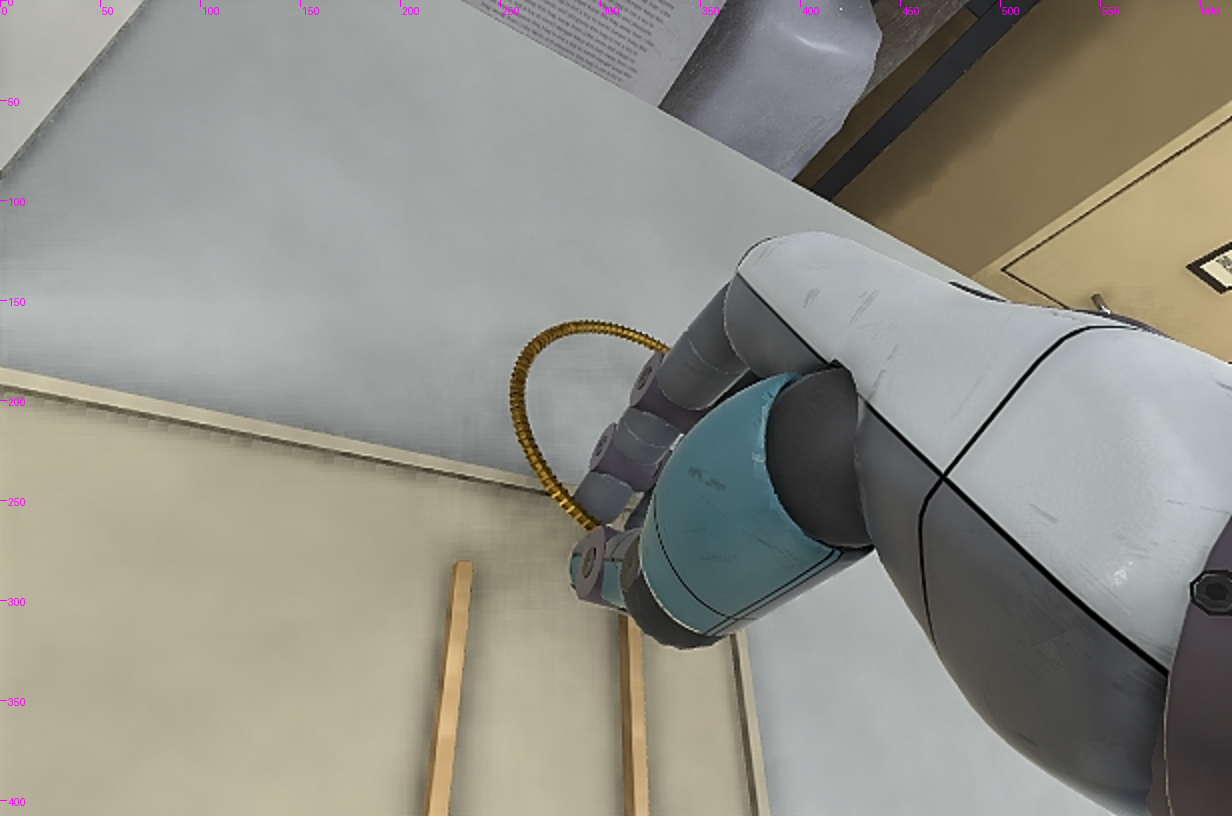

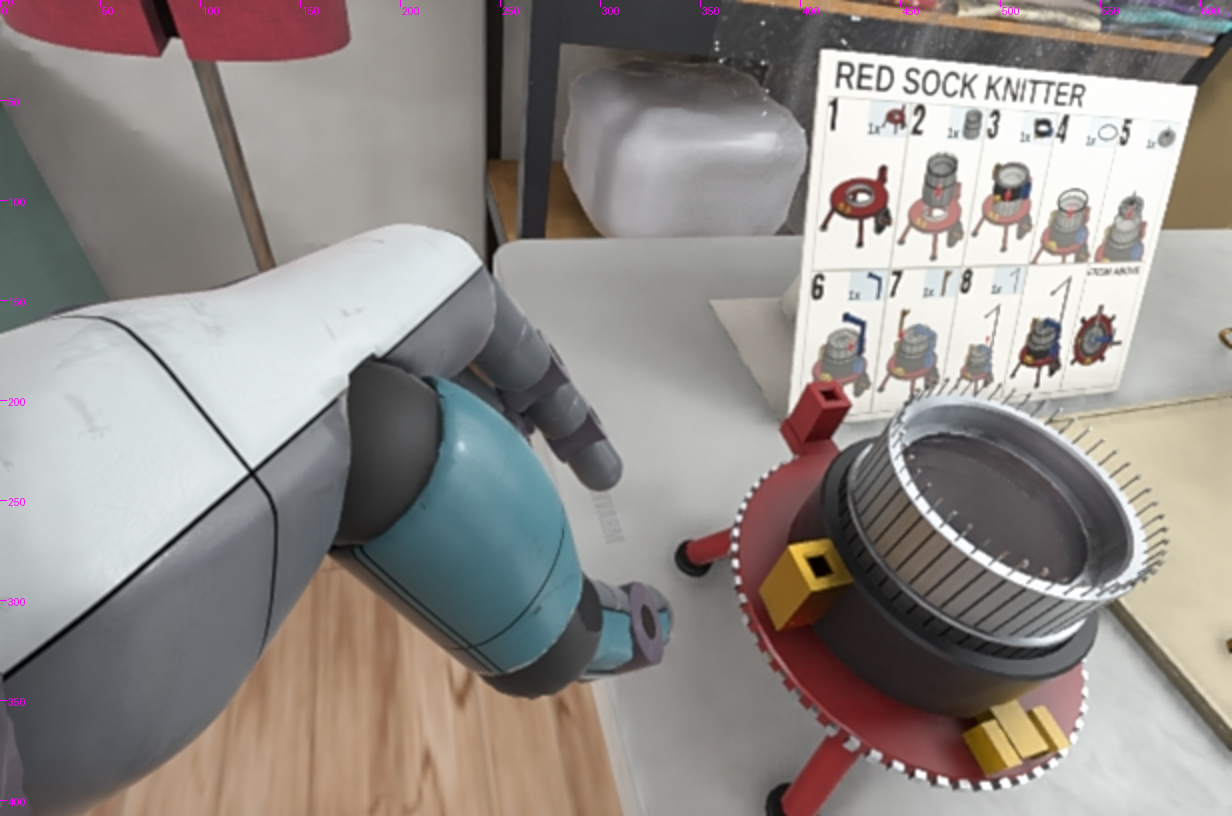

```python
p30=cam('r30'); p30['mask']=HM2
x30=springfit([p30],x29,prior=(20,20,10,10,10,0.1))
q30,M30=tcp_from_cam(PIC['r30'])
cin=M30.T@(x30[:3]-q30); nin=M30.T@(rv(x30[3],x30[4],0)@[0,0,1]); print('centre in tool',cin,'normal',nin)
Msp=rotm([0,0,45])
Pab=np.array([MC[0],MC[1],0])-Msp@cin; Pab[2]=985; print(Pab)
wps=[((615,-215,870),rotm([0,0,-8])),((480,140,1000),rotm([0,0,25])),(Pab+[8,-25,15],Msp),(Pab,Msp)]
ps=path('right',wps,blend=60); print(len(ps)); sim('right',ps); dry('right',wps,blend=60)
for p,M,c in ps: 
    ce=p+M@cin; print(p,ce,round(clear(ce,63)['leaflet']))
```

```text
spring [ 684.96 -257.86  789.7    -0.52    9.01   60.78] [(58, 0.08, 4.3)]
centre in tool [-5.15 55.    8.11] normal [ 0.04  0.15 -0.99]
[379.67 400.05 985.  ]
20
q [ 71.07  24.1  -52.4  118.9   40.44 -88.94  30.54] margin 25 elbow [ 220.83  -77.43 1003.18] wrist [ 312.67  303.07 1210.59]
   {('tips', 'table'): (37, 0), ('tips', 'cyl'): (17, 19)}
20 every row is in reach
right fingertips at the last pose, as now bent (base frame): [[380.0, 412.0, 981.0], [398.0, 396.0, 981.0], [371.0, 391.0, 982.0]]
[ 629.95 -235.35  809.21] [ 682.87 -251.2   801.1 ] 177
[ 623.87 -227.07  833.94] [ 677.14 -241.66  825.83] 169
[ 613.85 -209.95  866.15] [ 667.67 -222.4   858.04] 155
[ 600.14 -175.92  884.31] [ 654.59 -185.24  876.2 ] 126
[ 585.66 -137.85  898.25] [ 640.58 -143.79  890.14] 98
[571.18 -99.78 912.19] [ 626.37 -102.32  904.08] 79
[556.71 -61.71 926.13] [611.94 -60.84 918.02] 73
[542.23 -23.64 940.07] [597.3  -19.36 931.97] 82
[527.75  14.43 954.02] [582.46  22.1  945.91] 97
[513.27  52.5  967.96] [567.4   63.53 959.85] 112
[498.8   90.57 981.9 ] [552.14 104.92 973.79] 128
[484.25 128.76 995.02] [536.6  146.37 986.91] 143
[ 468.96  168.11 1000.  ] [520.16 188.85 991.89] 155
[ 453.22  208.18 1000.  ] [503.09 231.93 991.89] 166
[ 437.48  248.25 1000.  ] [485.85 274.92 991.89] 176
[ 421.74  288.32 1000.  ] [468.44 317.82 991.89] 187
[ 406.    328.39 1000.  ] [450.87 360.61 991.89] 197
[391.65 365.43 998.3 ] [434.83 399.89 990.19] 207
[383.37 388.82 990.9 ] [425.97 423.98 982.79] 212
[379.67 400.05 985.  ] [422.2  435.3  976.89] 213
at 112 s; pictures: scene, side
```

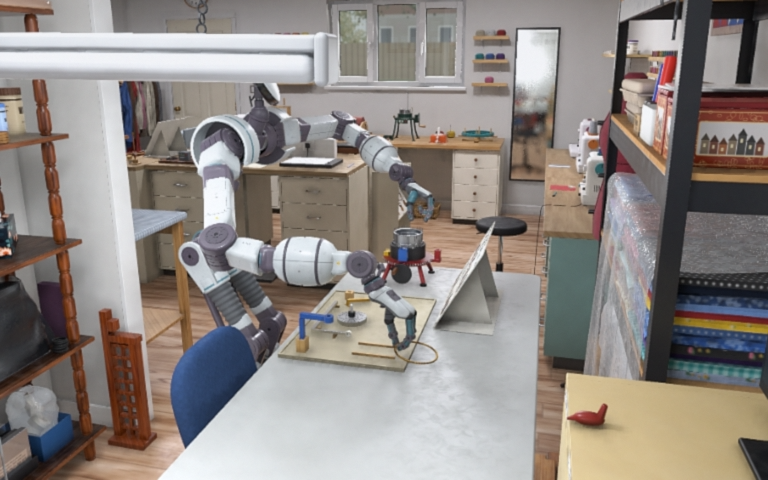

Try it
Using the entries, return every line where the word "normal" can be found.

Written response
cin=M30.T@(x30[:3]-q30); nin=M30.T@(rv(x30[3],x30[4],0)@[0,0,1]); print('centre in tool',cin,'normal',nin)
centre in tool [-5.15 55.    8.11] normal [ 0.04  0.15 -0.99]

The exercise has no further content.